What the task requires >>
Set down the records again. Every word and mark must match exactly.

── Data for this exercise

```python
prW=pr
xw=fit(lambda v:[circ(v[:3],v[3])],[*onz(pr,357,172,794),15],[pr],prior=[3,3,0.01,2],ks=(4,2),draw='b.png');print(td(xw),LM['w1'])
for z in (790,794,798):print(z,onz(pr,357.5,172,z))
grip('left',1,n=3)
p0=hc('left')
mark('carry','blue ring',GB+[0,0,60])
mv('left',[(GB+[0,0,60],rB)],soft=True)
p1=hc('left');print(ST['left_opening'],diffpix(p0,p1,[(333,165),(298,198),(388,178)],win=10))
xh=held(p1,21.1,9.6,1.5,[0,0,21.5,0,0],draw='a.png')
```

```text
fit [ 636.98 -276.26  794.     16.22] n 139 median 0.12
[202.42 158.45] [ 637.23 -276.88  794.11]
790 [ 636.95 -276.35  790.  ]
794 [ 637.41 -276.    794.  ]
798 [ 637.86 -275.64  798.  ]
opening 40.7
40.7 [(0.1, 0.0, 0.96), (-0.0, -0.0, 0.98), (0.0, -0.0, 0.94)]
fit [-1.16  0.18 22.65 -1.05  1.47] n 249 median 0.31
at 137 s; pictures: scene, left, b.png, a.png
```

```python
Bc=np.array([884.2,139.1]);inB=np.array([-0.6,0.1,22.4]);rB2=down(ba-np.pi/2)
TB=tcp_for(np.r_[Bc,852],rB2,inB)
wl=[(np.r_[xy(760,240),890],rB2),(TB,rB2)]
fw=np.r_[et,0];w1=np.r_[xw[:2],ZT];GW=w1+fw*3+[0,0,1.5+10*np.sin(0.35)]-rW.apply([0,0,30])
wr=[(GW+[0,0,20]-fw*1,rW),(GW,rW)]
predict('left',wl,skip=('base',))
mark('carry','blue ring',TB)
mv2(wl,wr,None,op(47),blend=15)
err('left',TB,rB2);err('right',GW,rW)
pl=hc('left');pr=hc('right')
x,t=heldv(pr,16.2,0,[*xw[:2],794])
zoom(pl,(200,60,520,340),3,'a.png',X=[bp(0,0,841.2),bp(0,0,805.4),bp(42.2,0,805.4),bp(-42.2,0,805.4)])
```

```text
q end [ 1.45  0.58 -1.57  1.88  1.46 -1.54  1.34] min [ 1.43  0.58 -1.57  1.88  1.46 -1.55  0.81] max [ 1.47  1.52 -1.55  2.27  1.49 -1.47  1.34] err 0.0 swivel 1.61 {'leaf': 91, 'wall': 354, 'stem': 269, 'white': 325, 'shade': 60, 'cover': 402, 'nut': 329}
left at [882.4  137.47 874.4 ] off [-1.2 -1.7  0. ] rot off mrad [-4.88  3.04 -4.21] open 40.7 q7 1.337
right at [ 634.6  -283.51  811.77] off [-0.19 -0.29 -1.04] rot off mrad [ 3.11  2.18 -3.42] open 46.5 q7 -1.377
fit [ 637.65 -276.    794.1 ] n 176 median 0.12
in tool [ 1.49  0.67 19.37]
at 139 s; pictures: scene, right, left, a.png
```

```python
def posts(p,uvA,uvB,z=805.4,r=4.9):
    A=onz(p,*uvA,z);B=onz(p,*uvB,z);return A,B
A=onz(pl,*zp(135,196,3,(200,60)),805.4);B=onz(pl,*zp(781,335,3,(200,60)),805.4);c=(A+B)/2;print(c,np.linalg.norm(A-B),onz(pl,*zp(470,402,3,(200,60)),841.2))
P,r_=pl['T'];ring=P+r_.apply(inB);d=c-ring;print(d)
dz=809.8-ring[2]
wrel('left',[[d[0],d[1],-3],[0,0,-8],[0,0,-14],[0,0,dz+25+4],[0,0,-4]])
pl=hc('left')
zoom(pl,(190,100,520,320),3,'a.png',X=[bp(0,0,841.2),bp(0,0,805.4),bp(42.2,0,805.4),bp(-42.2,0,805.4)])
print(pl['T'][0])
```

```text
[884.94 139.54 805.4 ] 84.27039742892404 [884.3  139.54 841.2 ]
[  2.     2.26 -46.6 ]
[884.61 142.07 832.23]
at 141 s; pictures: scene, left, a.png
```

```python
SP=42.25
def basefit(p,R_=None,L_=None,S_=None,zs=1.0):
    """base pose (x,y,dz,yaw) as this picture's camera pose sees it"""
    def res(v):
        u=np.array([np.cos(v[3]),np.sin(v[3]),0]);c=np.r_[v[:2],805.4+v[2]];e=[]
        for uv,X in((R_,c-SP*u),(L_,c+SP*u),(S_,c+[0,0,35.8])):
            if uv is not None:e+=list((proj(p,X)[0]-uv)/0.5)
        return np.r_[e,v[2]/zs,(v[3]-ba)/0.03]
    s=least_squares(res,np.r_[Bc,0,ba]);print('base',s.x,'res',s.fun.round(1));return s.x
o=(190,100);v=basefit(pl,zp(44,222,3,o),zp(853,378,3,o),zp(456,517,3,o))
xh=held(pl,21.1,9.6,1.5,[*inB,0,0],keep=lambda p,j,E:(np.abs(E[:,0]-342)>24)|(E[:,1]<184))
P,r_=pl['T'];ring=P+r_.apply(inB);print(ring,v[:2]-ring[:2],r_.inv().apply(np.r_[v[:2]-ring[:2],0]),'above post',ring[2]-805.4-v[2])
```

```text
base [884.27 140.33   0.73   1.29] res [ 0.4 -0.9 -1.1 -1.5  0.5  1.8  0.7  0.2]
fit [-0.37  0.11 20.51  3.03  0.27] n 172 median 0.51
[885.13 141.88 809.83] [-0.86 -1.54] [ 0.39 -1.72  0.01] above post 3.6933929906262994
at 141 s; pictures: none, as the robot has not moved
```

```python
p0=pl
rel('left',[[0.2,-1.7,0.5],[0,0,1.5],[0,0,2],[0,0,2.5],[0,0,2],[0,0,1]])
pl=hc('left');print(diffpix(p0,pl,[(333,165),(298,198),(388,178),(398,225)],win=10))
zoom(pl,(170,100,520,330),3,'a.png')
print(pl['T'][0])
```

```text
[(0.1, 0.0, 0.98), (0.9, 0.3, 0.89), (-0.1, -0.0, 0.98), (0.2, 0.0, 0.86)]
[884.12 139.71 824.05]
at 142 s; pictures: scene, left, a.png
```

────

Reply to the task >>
```python
prW=pr
xw=fit(lambda v:[circ(v[:3],v[3])],[*onz(pr,357,172,794),15],[pr],prior=[3,3,0.01,2],ks=(4,2),draw='b.png');print(td(xw),LM['w1'])
for z in (790,794,798):print(z,onz(pr,357.5,172,z))
grip('left',1,n=3)
p0=hc('left')
mark('carry','blue ring',GB+[0,0,60])
mv('left',[(GB+[0,0,60],rB)],soft=True)
p1=hc('left');print(ST['left_opening'],diffpix(p0,p1,[(333,165),(298,198),(388,178)],win=10))
xh=held(p1,21.1,9.6,1.5,[0,0,21.5,0,0],draw='a.png')
```

```text
fit [ 636.98 -276.26  794.     16.22] n 139 median 0.12
[202.42 158.45] [ 637.23 -276.88  794.11]
790 [ 636.95 -276.35  790.  ]
794 [ 637.41 -276.    794.  ]
798 [ 637.86 -275.64  798.  ]
opening 40.7
40.7 [(0.1, 0.0, 0.96), (-0.0, -0.0, 0.98), (0.0, -0.0, 0.94)]
fit [-1.16  0.18 22.65 -1.05  1.47] n 249 median 0.31
at 137 s; pictures: scene, left, b.png, a.png
```

```python
Bc=np.array([884.2,139.1]);inB=np.array([-0.6,0.1,22.4]);rB2=down(ba-np.pi/2)
TB=tcp_for(np.r_[Bc,852],rB2,inB)
wl=[(np.r_[xy(760,240),890],rB2),(TB,rB2)]
fw=np.r_[et,0];w1=np.r_[xw[:2],ZT];GW=w1+fw*3+[0,0,1.5+10*np.sin(0.35)]-rW.apply([0,0,30])
wr=[(GW+[0,0,20]-fw*1,rW),(GW,rW)]
predict('left',wl,skip=('base',))
mark('carry','blue ring',TB)
mv2(wl,wr,None,op(47),blend=15)
err('left',TB,rB2);err('right',GW,rW)
pl=hc('left');pr=hc('right')
x,t=heldv(pr,16.2,0,[*xw[:2],794])
zoom(pl,(200,60,520,340),3,'a.png',X=[bp(0,0,841.2),bp(0,0,805.4),bp(42.2,0,805.4),bp(-42.2,0,805.4)])
```

```text
q end [ 1.45  0.58 -1.57  1.88  1.46 -1.54  1.34] min [ 1.43  0.58 -1.57  1.88  1.46 -1.55  0.81] max [ 1.47  1.52 -1.55  2.27  1.49 -1.47  1.34] err 0.0 swivel 1.61 {'leaf': 91, 'wall': 354, 'stem': 269, 'white': 325, 'shade': 60, 'cover': 402, 'nut': 329}
left at [882.4  137.47 874.4 ] off [-1.2 -1.7  0. ] rot off mrad [-4.88  3.04 -4.21] open 40.7 q7 1.337
right at [ 634.6  -283.51  811.77] off [-0.19 -0.29 -1.04] rot off mrad [ 3.11  2.18 -3.42] open 46.5 q7 -1.377
fit [ 637.65 -276.    794.1 ] n 176 median 0.12
in tool [ 1.49  0.67 19.37]
at 139 s; pictures: scene, right, left, a.png
```

```python
def posts(p,uvA,uvB,z=805.4,r=4.9):
    A=onz(p,*uvA,z);B=onz(p,*uvB,z);return A,B
A=onz(pl,*zp(135,196,3,(200,60)),805.4);B=onz(pl,*zp(781,335,3,(200,60)),805.4);c=(A+B)/2;print(c,np.linalg.norm(A-B),onz(pl,*zp(470,402,3,(200,60)),841.2))
P,r_=pl['T'];ring=P+r_.apply(inB);d=c-ring;print(d)
dz=809.8-ring[2]
wrel('left',[[d[0],d[1],-3],[0,0,-8],[0,0,-14],[0,0,dz+25+4],[0,0,-4]])
pl=hc('left')
zoom(pl,(190,100,520,320),3,'a.png',X=[bp(0,0,841.2),bp(0,0,805.4),bp(42.2,0,805.4),bp(-42.2,0,805.4)])
print(pl['T'][0])
```

```text
[884.94 139.54 805.4 ] 84.27039742892404 [884.3  139.54 841.2 ]
[  2.     2.26 -46.6 ]
[884.61 142.07 832.23]
at 141 s; pictures: scene, left, a.png
```

```python
SP=42.25
def basefit(p,R_=None,L_=None,S_=None,zs=1.0):
    """base pose (x,y,dz,yaw) as this picture's camera pose sees it"""
    def res(v):
        u=np.array([np.cos(v[3]),np.sin(v[3]),0]);c=np.r_[v[:2],805.4+v[2]];e=[]
        for uv,X in((R_,c-SP*u),(L_,c+SP*u),(S_,c+[0,0,35.8])):
            if uv is not None:e+=list((proj(p,X)[0]-uv)/0.5)
        return np.r_[e,v[2]/zs,(v[3]-ba)/0.03]
    s=least_squares(res,np.r_[Bc,0,ba]);print('base',s.x,'res',s.fun.round(1));return s.x
o=(190,100);v=basefit(pl,zp(44,222,3,o),zp(853,378,3,o),zp(456,517,3,o))
xh=held(pl,21.1,9.6,1.5,[*inB,0,0],keep=lambda p,j,E:(np.abs(E[:,0]-342)>24)|(E[:,1]<184))
P,r_=pl['T'];ring=P+r_.apply(inB);print(ring,v[:2]-ring[:2],r_.inv().apply(np.r_[v[:2]-ring[:2],0]),'above post',ring[2]-805.4-v[2])
```

```text
base [884.27 140.33   0.73   1.29] res [ 0.4 -0.9 -1.1 -1.5  0.5  1.8  0.7  0.2]
fit [-0.37  0.11 20.51  3.03  0.27] n 172 median 0.51
[885.13 141.88 809.83] [-0.86 -1.54] [ 0.39 -1.72  0.01] above post 3.6933929906262994
at 141 s; pictures: none, as the robot has not moved
```

```python
p0=pl
rel('left',[[0.2,-1.7,0.5],[0,0,1.5],[0,0,2],[0,0,2.5],[0,0,2],[0,0,1]])
pl=hc('left');print(diffpix(p0,pl,[(333,165),(298,198),(388,178),(398,225)],win=10))
zoom(pl,(170,100,520,330),3,'a.png')
print(pl['T'][0])
```

```text
[(0.1, 0.0, 0.98), (0.9, 0.3, 0.89), (-0.1, -0.0, 0.98), (0.2, 0.0, 0.86)]
[884.12 139.71 824.05]
at 142 s; pictures: scene, left, a.png
```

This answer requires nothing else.